Acoustical wave equation from Hamilton's principle It is common to show the features and power of the Hamilton's principle by deriving the equation of vibrating string, membrane etc. using this principle. But I have never seen that used for deriving the (aero-)acoustical wave equation. Could you provide this derivation?
Edit:
I. e. equation for acoustic pressure $p$ or velocity potential  $\Phi$ in d'Alembert's form:
$$
\nabla^2 \Phi - \frac{1}{c_0^2}\partial_{tt} \Phi = 0
$$
 A: It's actually not that complicated for a linear case. Let's derive the 1D wave equation for velocity potential $\Phi$ ($v = \partial_x \Phi$).

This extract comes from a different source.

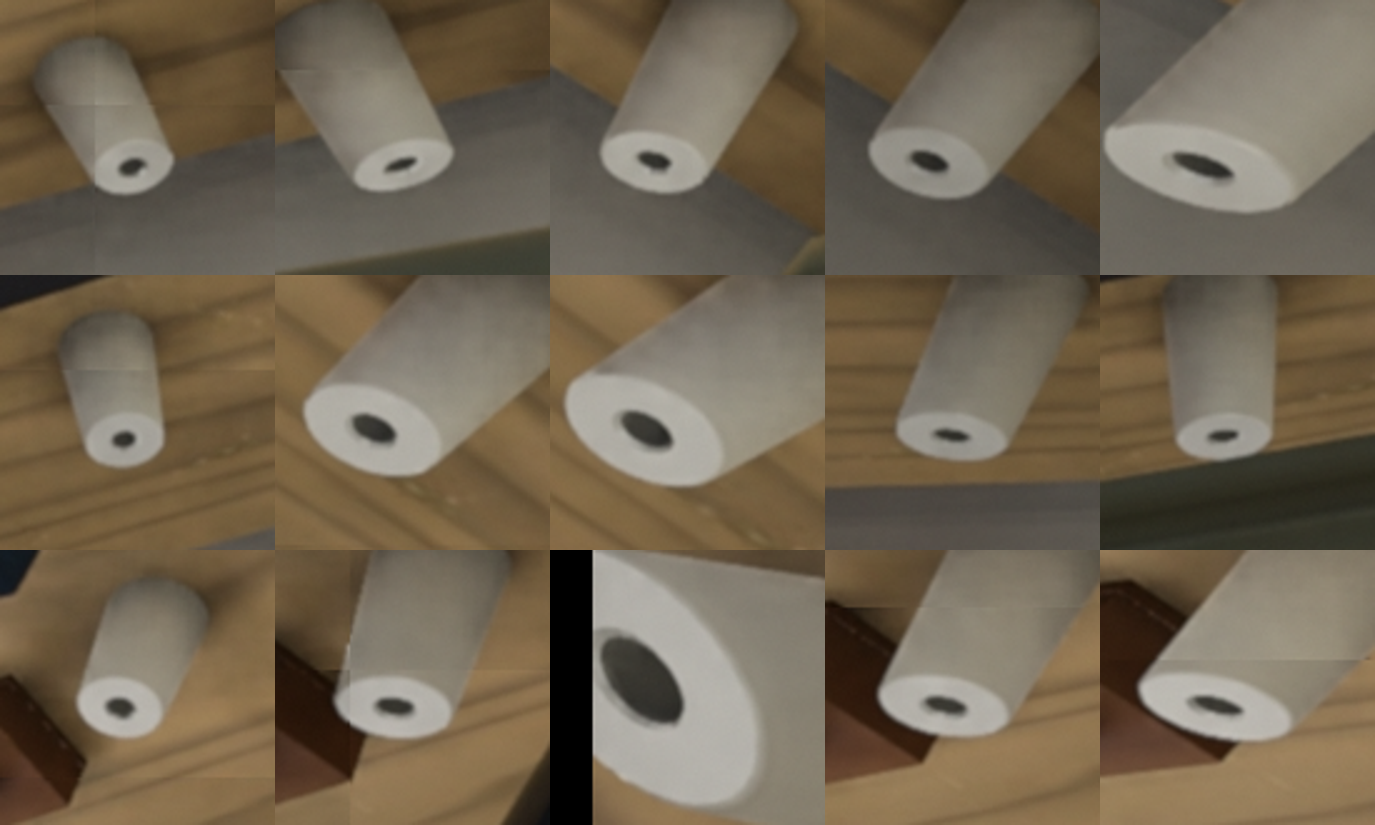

As usual, $c_0$ denotes the speed of sound.
The kinetic energy density is obviously
$$
\mathcal{T} = \frac{1}{2}\rho_0\mathcal{v}^2 =  \frac{1}{2}\rho_0\left(\frac{\partial \Phi}{\partial x}\right)^2
$$
Potential energy is derived using work done during changing a test volume using acoustic pressure $p$ (assuming adiabatic behavior). Quantitatively for its density:
$$
\mathcal{V} = \frac{1}{2}\frac{\rho_0}{c_0^2}p^2 = \frac{1}{2}\frac{\rho_0}{c_0^2}\left(\frac{\partial \Phi}{\partial t}\right)^2
$$
Hence the lagrangian:
$$
\mathcal{L} = \frac{1}{2}\rho_0\left(\frac{\partial \Phi}{\partial x}\right)^2 - \frac{1}{2}\frac{\rho_0}{c_0^2}\left(\frac{\partial \Phi}{\partial t}\right)^2
$$
The appropriate Euler-Lagrange equation for minimizing the action integral is:
$$
\frac{\partial \mathcal{L}}{\partial \Phi} = \frac{\mathrm{d}}{\mathrm{d}x}\frac{\partial \mathcal{L}}{\partial (\partial_x \Phi)} + \frac{\mathrm{d}}{\mathrm{d}t}\frac{\partial \mathcal{L}}{\partial (\partial_t \Phi)}
$$
Therefore:
$$
0 = \partial_{xx}\Phi - \frac{1}{c_0^2}\partial_{tt}\Phi
$$
Generalization to 3D case is obvious.